13. A pharmaceutical composition comprising the immunoconjugate of claim 12 and a pharmaceutically acceptable carrier.

14. A multi-specific molecule comprising the antibody or antigen-binding fragment thereof of claim 1, linked to one or more functional moieties.

15. A pharmaceutical composition comprising the multi-specific molecule of claim 14 and a pharmaceutically acceptable carrier.

16. A nucleic acid that encodes an antibody or antigen-binding fragment thereof of claim 1.

17. A vector comprising the nucleic acid molecule of claim 16.

18. A host cell comprising the nucleic acid of claim 16.

19. A method for detecting uPAR in a cell, a tissue, or a blood sample, comprising:

contacting a cell, a tissue, or a blood sample with the antibody or antigen-binding fragment thereof of claim 1, wherein the antibody or antigen-binding fragment thereof comprises a detectable label; and

determining the amount of the labeled antibody or antigen-binding fragment thereof bound to the cell, tissue, or blood sample by measuring the amount of detectable label associated with said cell, tissue, or blood sample, wherein the amount of bound antibody or antigen-binding fragment thereof indicates the amount of uPAR in the cell, tissue, or blood sample.

20. A method of treating or ameliorating a disease or disorder in a subject, comprising administering to the subject the antibody or antigen-binding fragment thereof of claim 1, wherein the disease or disorder is selected from the group consisting of tumors, senescence-associated pathologies, and tissue decline associated with aging.

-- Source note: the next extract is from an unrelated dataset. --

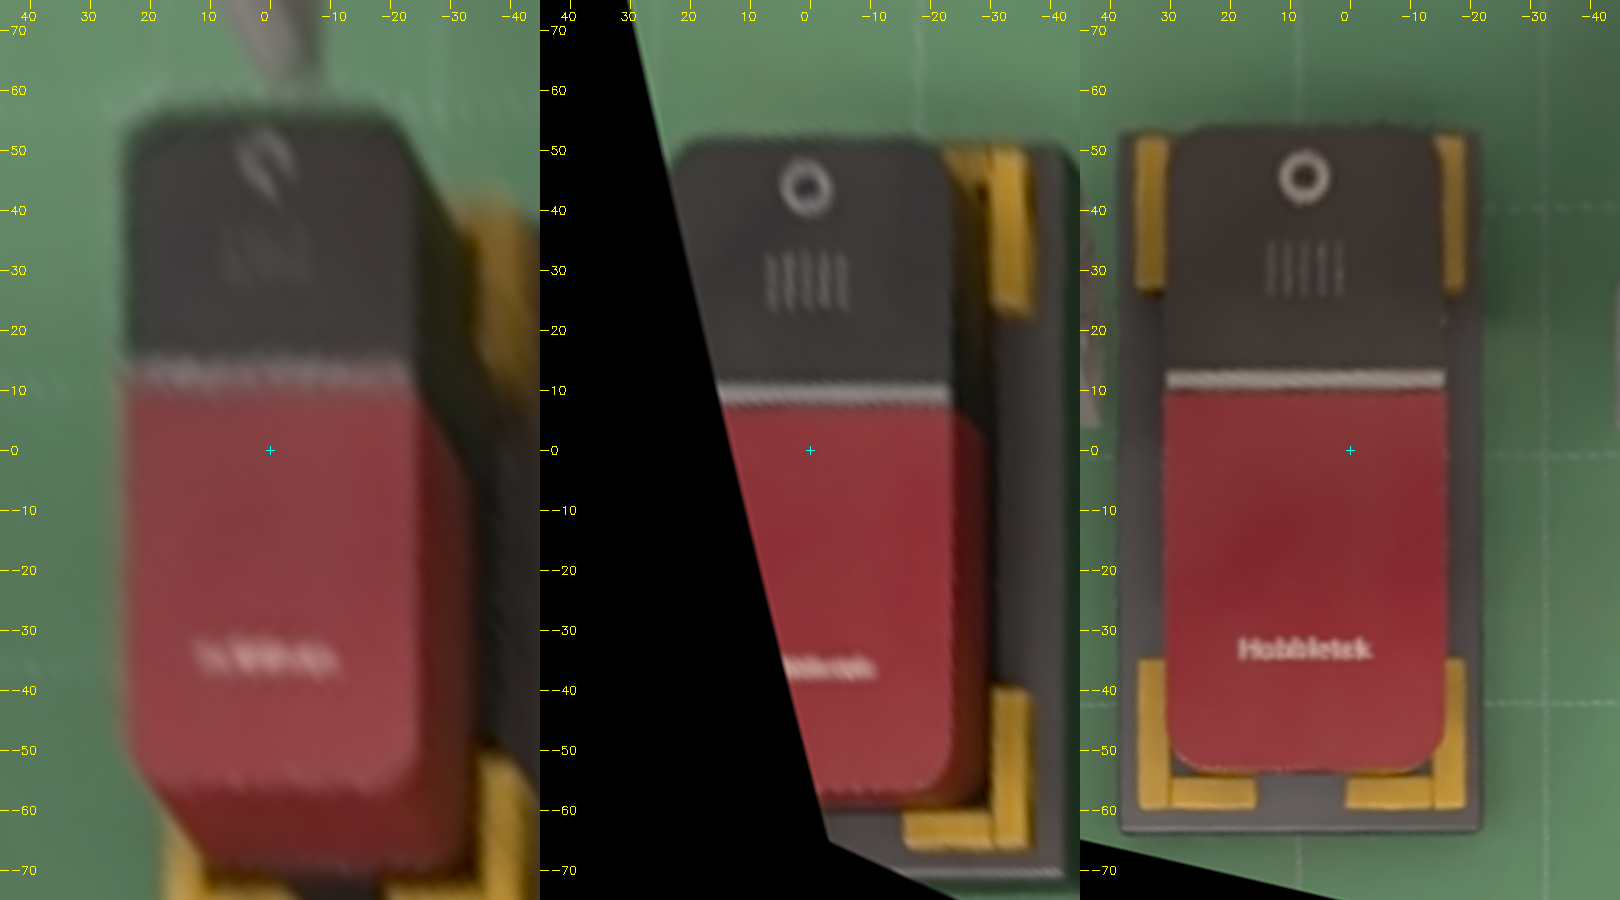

21. The method of claim 20, wherein the senescence-associated pathology is selected from the group consisting of lung fibrosis, atherosclerosis, Alzheimer's disease, diabetes, osteoarthritis, liver fibrosis, chronic kidney disease, cardiac fibrosis, and Parkinson's disease.

22. The method of claim 20, wherein the tumor is selected from the group consisting of breast cancer, endometrial cancer, ovarian cancer, colon cancer, rectal cancer, lung cancer, stomach cancer, prostate cancer, gastric cancer, renal cancer, pancreatic cancer, blood cancer, cervical cancer, head and neck cancer, liver cancer, urotherial cancer, melanoma, and brain cancer.

23. The method of claim 22, wherein the blood cancer is selected from the group consisting of acute lymphoblastic leukemia (ALL), chronic lymphocytic leukemia (CLL), acute myeloid leukemia (AML), myelofibrosis, polycythemia vera, myelodysplastic syndrome, and erythroleukemia.

24. The method of claim 22, wherein the tumor is cancer.

25. A method of increasing production of an immune-activating cytokine in response to a tumor cell in a subject, comprising administering to the subject the antibody or antigen-binding fragment thereof of claim 1.

26. The method of claim 25, wherein the immune-activating cytokine is selected from the group consisting of granulocyte macrophage colony stimulating factor (GM-CSF), IFN-α, IFN-β, IFN-γ, TNF-α, IL-1, IL-2, IL-3, IL-6, IL-11, IL-7, IL-8, IL-12, IL-15, IL-21, interferon regulatory factor 7 (IRF7), CCL1, CCL2, CCL3, CCL5, CCL7, CCL8, CCL13, CCL16, CXCL1, CXCL3, CXCL5, CXCL9, CXCL10, and combinations thereof.

27. The method of claim 20, wherein the subject is a human.

28. A kit for treating or ameliorating a disease or disorder in a subject, and/or increasing production of an immune-activating cytokine in response to a tumor cell in a subject, comprising the antibody or antigen-binding fragment thereof of claim 1.